Gabon : le Synamag dénonce une justice punie mais délaissée par l’État
Le Syndicat national des magistrats du Gabon (Synamag) a appelé, ce mercredi 2 septembre 2026, l’ensemble des membres de leur corporation à un réveil face aux accusations tous azimuts qui leur sont faites. Dans ledit communiqué, le Président Landry Abaga Essono dresse un constat amer de l’état de la justice gabonaise. Un secteur prisonnier de l’irresponsabilité de l’État qui aurait des effets néfastes sur le rendement des magistrats.
Dans la presse, il ne se passe plus un jour sans que la justice gabonaise soit pointée du doigt. À l’instar d’un esprit saint, les magistrats spécifiquement, sont cloués au pilori pour leurs actions, leurs inactions et même par intentions. Autrement dit, l’enfer dans le mauvais fonctionnement du pays c’est le magistrat. Las de ce discours dégradant, Landry Abaga Essono appelle l’opinion à disséquer leur secteur d’activité avant de porter tout jugement sur leur présumée inefficacité.

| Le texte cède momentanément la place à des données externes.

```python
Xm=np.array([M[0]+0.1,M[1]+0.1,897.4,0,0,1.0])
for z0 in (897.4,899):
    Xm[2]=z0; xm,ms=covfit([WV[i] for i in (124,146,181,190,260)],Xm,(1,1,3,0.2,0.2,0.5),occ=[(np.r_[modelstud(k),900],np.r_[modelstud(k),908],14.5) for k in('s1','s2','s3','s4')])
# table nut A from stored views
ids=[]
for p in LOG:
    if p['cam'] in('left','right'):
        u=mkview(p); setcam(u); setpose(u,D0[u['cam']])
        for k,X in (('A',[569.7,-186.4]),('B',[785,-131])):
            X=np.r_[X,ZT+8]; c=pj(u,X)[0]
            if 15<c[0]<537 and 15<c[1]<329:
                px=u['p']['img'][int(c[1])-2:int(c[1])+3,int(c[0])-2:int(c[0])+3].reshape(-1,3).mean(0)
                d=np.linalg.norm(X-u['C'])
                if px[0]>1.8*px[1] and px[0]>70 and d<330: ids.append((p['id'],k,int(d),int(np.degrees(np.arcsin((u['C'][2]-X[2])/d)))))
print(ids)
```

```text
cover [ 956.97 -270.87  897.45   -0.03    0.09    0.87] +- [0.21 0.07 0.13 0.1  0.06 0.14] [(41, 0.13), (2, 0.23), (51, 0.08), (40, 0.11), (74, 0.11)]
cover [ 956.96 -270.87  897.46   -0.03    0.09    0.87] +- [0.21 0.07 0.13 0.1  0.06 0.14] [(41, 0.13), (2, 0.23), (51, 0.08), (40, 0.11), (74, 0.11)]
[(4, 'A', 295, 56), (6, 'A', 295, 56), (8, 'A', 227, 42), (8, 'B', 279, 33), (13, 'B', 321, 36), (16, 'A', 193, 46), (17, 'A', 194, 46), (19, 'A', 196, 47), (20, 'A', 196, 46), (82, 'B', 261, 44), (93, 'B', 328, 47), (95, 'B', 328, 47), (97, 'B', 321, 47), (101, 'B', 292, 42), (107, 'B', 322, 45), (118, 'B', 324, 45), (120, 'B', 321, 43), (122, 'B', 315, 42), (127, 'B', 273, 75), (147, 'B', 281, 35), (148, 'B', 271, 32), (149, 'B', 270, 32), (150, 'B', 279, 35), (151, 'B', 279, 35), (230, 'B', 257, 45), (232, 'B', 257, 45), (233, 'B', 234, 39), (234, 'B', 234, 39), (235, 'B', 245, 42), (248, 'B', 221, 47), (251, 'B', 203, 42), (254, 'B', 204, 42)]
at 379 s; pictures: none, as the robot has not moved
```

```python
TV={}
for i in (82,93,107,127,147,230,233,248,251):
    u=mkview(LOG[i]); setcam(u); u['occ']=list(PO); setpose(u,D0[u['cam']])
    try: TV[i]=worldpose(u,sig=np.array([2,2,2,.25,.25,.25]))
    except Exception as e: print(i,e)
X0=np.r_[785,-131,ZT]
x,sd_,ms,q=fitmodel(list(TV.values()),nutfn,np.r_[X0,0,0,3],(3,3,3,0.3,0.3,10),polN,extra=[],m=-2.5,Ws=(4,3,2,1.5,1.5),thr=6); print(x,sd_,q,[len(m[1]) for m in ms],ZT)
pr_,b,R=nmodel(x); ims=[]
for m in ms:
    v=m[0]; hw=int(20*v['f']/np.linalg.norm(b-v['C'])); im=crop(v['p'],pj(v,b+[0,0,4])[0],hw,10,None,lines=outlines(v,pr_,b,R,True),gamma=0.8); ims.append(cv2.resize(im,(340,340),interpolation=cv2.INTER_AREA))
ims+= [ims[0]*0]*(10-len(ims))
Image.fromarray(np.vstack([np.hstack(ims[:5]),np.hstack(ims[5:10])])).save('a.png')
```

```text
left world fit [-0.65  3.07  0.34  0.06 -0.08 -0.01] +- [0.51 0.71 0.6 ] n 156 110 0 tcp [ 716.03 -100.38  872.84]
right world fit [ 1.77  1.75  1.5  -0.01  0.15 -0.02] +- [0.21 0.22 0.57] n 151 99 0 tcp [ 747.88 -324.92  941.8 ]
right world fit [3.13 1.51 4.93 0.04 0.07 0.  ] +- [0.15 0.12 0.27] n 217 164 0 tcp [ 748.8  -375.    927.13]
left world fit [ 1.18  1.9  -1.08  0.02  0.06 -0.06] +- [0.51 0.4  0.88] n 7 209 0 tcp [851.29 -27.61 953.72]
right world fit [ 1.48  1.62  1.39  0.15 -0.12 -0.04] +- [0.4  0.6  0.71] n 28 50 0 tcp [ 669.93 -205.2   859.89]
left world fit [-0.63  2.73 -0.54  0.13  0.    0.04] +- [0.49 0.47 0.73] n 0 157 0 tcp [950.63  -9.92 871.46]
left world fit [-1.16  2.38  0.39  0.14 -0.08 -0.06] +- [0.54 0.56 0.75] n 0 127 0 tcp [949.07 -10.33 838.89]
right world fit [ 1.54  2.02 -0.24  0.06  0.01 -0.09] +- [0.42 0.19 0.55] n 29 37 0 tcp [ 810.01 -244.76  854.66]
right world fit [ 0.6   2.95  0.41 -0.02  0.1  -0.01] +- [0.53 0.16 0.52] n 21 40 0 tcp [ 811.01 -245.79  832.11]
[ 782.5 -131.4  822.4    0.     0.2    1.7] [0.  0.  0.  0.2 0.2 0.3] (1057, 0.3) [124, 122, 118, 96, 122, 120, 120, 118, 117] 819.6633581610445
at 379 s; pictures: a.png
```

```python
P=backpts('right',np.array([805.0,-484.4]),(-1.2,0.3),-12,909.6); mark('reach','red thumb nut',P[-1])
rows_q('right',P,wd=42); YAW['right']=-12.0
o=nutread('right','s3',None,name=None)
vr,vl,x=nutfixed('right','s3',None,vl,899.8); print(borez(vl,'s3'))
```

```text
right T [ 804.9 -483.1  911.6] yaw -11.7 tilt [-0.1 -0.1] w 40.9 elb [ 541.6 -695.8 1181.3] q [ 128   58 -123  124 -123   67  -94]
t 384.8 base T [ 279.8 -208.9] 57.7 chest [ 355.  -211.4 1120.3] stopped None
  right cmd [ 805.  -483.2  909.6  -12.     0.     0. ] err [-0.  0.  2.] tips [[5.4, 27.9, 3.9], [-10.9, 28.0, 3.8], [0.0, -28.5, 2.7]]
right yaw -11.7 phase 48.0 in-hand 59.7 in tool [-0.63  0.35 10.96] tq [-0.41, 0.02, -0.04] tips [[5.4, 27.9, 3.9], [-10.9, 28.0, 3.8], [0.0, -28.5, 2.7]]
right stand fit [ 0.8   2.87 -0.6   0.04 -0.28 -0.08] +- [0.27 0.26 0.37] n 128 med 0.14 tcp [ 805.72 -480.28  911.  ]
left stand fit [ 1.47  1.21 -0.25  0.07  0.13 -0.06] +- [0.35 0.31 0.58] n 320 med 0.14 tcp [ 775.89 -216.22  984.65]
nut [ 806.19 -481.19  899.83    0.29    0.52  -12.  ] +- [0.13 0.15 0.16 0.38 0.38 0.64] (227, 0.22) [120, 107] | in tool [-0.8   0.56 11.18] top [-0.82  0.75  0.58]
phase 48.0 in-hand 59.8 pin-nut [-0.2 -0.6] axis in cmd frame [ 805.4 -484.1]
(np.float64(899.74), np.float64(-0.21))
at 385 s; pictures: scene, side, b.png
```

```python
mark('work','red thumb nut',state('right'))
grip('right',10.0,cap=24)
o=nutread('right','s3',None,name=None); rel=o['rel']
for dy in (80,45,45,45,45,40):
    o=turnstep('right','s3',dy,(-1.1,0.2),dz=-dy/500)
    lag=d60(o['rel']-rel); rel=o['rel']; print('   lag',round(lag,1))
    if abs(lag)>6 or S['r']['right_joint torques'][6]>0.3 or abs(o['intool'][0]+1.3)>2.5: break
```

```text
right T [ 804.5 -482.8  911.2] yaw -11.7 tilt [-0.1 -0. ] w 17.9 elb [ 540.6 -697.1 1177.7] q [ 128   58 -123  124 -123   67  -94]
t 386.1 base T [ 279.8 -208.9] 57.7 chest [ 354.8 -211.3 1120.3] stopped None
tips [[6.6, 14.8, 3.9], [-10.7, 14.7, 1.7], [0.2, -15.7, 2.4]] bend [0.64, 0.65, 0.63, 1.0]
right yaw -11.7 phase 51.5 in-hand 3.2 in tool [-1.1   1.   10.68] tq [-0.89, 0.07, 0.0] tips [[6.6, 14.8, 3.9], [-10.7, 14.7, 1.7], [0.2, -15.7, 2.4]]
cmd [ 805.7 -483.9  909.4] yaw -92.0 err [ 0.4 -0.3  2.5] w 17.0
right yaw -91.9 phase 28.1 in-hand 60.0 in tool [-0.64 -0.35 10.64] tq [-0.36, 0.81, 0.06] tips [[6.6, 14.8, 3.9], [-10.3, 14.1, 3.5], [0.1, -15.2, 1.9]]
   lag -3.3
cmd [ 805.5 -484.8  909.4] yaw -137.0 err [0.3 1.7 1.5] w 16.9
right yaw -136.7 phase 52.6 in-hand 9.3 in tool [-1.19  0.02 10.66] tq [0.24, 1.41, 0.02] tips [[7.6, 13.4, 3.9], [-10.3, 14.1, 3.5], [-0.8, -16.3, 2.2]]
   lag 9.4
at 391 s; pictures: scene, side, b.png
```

Le Synamag appelle à la réserve dans le jugement !
Le Synamag évoque dans son communiqué d’abord le dénuement matériel des juridictions. Selon Landry Abaga Essono, hormis le palais de justice de Libreville récemment rénové, aucun autre bâtiment judiciaire n’a été modernisé. Et ce, malgré une promesse gouvernementale vieille d’un an. Occasion pour le Président dudit syndicat de s’interroger sur les sanctions prononcées le 25 août par le Conseil de discipline.
L’organe chargé de juger les fautes professionnelles des magistrats auraient prononcé, « certaines peines disproportionnées ». Aussi, le Synamag se dit prêt à accompagner les magistrats radiés devant le Conseil d’État, la plus haute juridiction administrative, pour contester ces décisions. Autre grief, le retard du Conseil supérieur de la magistrature (CSM). Seule instance habilitée à décider des affectations et de la carrière des juges. Un rendez-vous prévu pour juillet 2026 puis reporté sine die.
Une situation à incidence directe sur le logement et la scolarité de leurs enfants qui reprennent les cours dans peu. Autre point non négligeable, le défaut d’adoption des textes d’application du statut des magistrats et le manque de sécurité. L’illustration a été faite par une tentative d’immolation au palais de justice de Libreville et un incident à Mouila. Que dire de la gestion opaque des recettes issues du casier judiciaire et du Greffe du commerce.